Wow. I forgot about that. Can I just flip the negative axis to its positive counterpart?

I wonder if we need Transpose after every RS. Can we deal with it at the final step, as Transpose is usually computational intensive? ...

Clever. I'll look into it.

lucienwang1009 commented 5 years ago

Wow. I forgot about that. Can I just flip the negative axis to its positive counterpart?

Yeah, it can be easily done by adding input rank.

satyajithj commented 5 years ago

Hey. I am having trouble using the transpose nodes. They seem to work only when a pair of axes are being interchanged. Using a permutation like [5, 1, 2, 3, 4, 0] works but not [0, 4, 3, 5, 1, 2].

For example:

OP=Transpose
Name=ReverseV2_Transpose__19
Inputs:
    ReverseV2_ReverseSequence__18:0=ReverseSequence, [4, 1, 2, 3], 1
Outpus:
    ReverseV2:0=[3, 4, 1, 2], 1

The original shape is [1, 2, 3, 4]. I used perm = [3, 0, 1, 2] on [4, 1, 2, 3] as above and it results in [3, 4, 1, 2].

Am I using the transpose block in the wrong manner?

satyajithj commented 5 years ago

Alright. I figured it out with some trial and error. I have pushed the new code. It accounts for

I added a test for a 1D tensor with empty axis (Uses the identity node).

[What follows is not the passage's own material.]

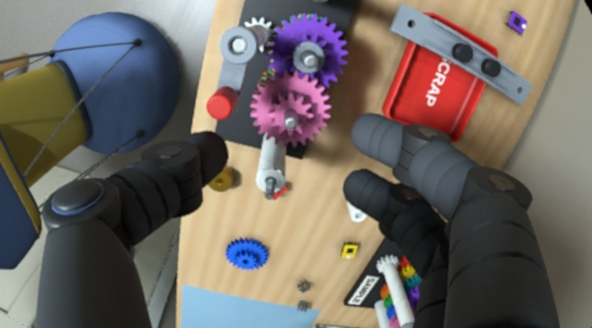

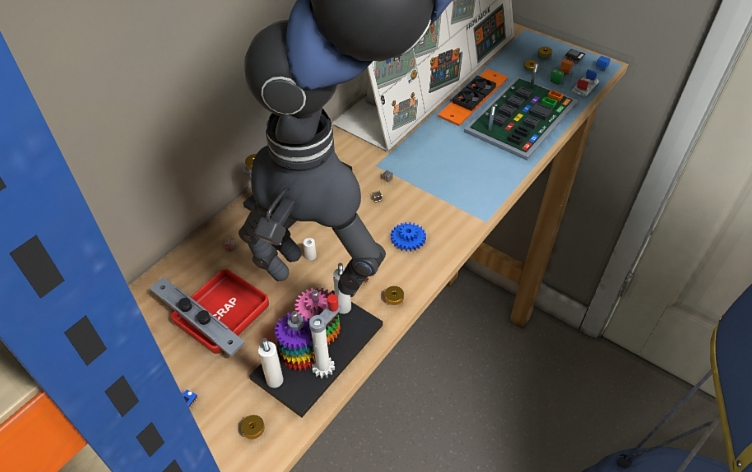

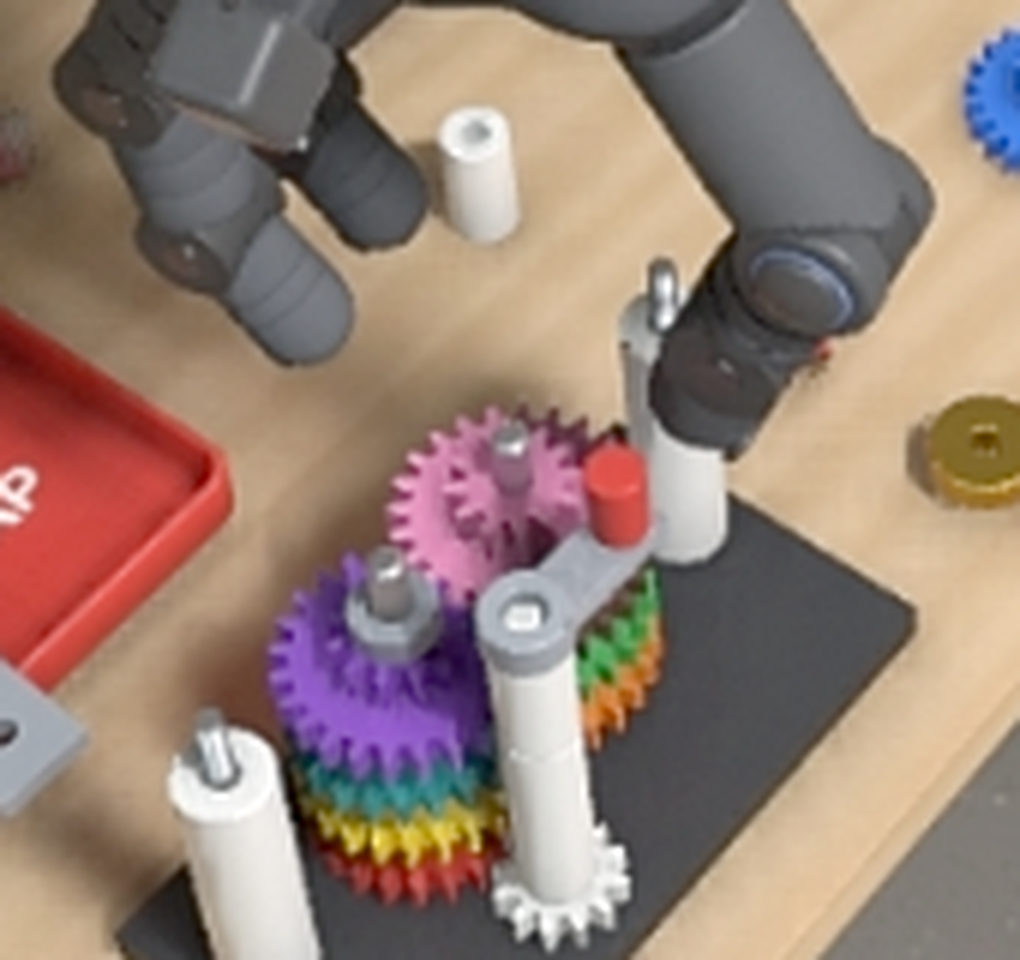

I tried accounting for a 1D tensor with axis = [0], but it results in a runtime error stating rank(input) must be >= 2

satyajithj commented 5 years ago

@lucienwang1009 The ReverseSequence tests have tensors with unknown shapes (like [None, 5, 7, 8, 9]). Is this possible for ReverseV2 as well? The code I wrote will not work in that case.

lucienwang1009 commented 5 years ago

@fuzzyBatman Great!! Could you please submit your change as a PR so that we can talk about the implementation details there? If so, I will close the issue:)

satyajithj commented 5 years ago

PR created.

satyajithj commented 5 years ago

@lucienwang1009 Thank you for discussing and assessing along the way.

I would also like to implement InvertPermutation and CropAndResize. Can I open different issues for discussing those?

lucienwang1009 commented 5 years ago

@fuzzyBatman Contribution is welcome always! Free feel file issues.